The following figure shows the graphs of these basis functions.

Let us take a look at a particular computation, say N_1,1(u). It is computed with the following expression:

N_1,1(u) = (u - u₁) / (u₂ - u₁) N_1,0(u) + (u₃ - u) / (u₃ - u₂) N_2,0(u)

Plugging u₁ = u₂ = 0 and u₃ = 0.3 into this equation yields the following:

N_1,1(u) = (u/0) N_1,0(u) + (1 - (10/3)u) N_2,0(u)

Since N_1,0(u) is zero everywhere, the first term becomes 0/0 and is defined to be zero. Therefore, only the second term has impact on the result. Since N_2,0(u) is 1 on [0,0.3), N_1,1(u) is 1 - (10/3)u on [0,0.3).

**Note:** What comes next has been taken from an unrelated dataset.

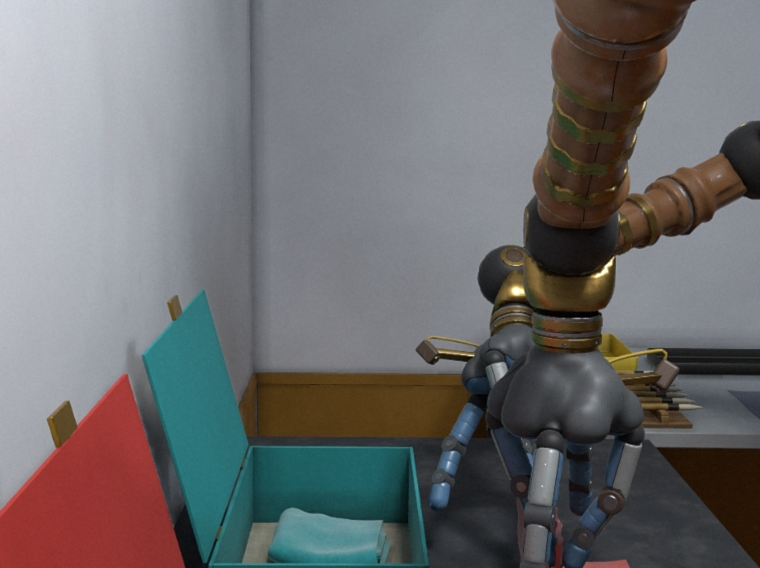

Next, let us compute all N_i,2(u)'s. Since p = 2, we have n = m - p - 1 = 6. The following table contains all N_i,2(u)'s:

*Basis Function*	*Range*	*Equation*
N_0,2(u)	[0, 0.3)	(1 - (10/3)u)²
N_1,2(u)	[0, 0.3)	(20/3)(u - (8/3)u²)
N_1,2(u)	[0.3, 0.5)	2.5(1 - 2u)²
N_2,2(u)	[0, 0.3)	(20/3)u²
N_2,2(u)	[0.3, 0.5)	-3.75 + 25u - 35u²
N_3,2(u)	[0.3, 0.5)	(5u - 1.5)²
N_3,2(u)	[0.5, 0.6)	(6 - 10u)²
N_4,2(u)	[0.5, 0.6)	20(-2 + 7u - 6u²)
N_4,2(u)	[0.6, 1)	5(1 - u)²
N_5,2(u)	[0.5, 0.6)	12.5(2u - 1)²
N_5,2(u)	[0.6, 1)	2.5(-4 + 11.5u - 7.5u²)
N_6,2(u)	[0.6, 1)	2.5(9 - 30u + 25u²)

The following figure shows all basis functions of degree 2.

Let us pick a typical computation as an example, say N_3,2(u). The expression for computing it is

N_3,2(u) = (u - u₃) / (u₅ - u₃) N_3,1(u) + (u₆ - u) / (u₆ - u₄) N_4,1(u)

Plugging in u₃ = 0.3, u₄ = u₅ = 0.5 and u₆ = 0.6 yields

N_3,2(u) = (5u - 1.5) N_3,1(u) + (6 - 10u) N_4,1(u)

Since N_3,1(u) is non-zero on [0.3, 0.5) and is equal to 5u - 1.5, the first term, (5u - 1.5)², is the non-zero part of N_3,2(u) on [0.3, 0.5). Since N_4,1(u) is non-zero on [0.5, 0.6) and is equal to 6 - 10u, the second term, (6 - 10u)², is the non-zero part of N_3,2(u) on [0.5, 0.6).

Let us investigate the continuity issues at knot 0.5(2). Since its multiplicity is 2 and the degree of these basis functions is 2, basis function N_3,2(u) is C⁰ continuous at 0.5(2). This is why N_3,2(u) has a sharp angle at 0.5(2). For knots not at the two ends, say 0.3, C¹ continuity is maintained since all of them are simple.